The function $v(x,t)$ satisfies: $$\frac{\partial v}{\partial t} = \frac{\partial^2v}{\partial x^2} + \left(\frac{\partial v}{\partial x}\right)^2$$ for $0<x<1$, the initial condition $v(x,0) = 0$ for $0\le x\le1$, and the boundary conditions $$\frac{\partial v}{\partial x} = 1\,\,\,\text{ at }\,\,\,x=0,\,t>0\,\,\,\text{ and }\,\,\,v=0\,\,\,\text{ at }\,\,\,x=1,\,t>0$$ By change of dependent variable defined by $v=\ln u$, $u\ne0$, transforms the problem to: $$\frac{\partial u}{\partial t} = \frac{\partial^2u}{\partial x^2}$$ for $0<x<1$ where $u(x,t)$ satisfies the conditions $u(x,0) = 1$ for $0\le x\le1$ and $$\frac{\partial u}{\partial x} = u\,\,\,\text{ at }\,\,\,x=0,\,t>0\,\,\,\text{ and }\,\,\,u=1\,\,\,\text{ at }\,\,\,x=1,\,t>0$$
There is a lot of information here and I have always struggled with change of variable so I just want suggestions as to what a first step would be.

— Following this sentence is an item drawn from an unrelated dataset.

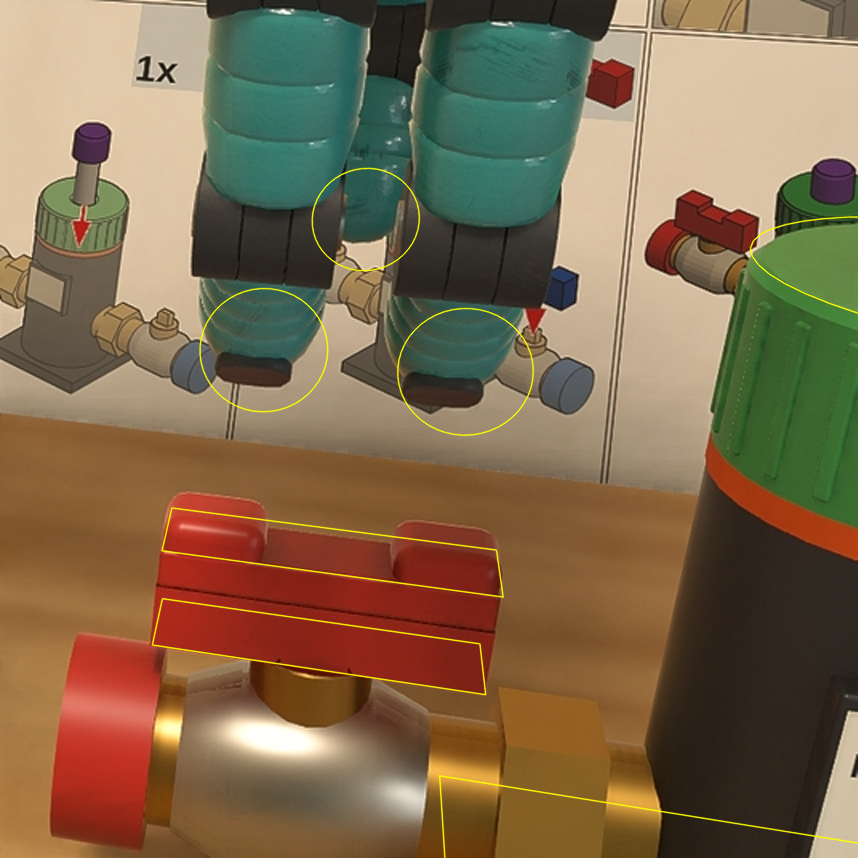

I take it that our OP intended to write
$\dfrac{\partial v}{\partial t} = \dfrac{\partial v^2}{\partial x^2} + \left ( \dfrac{\partial v}{\partial x} \right )^2 \tag 0$
as the first equation in his/her post.
I walk through the steps of the transformation like this:
with
$v = \ln u, \tag 1$
we have
$u = e^v; \tag 2$
$u_t = v_t e^v, \tag 3$
$u_x = v_x e^v, \tag 4$
$u_{xx} = v_{xx} e^v + v_x v_x e^v = v_{xx}e^v + v_x^2 e_v; \tag 5$
then if
$v_t = v_{xx} + v_x^2, \tag 6$
we find
$v_t e^v = v_{xx}e^v + v_x^2 e^v; \tag 7$
now via (3) and (5) this may be written
$u_t = u_{xx}. \tag 8$
These steps may in fact be readily reversed; if we start with (8) and assume (1), (0) emerges as a necessary consequence.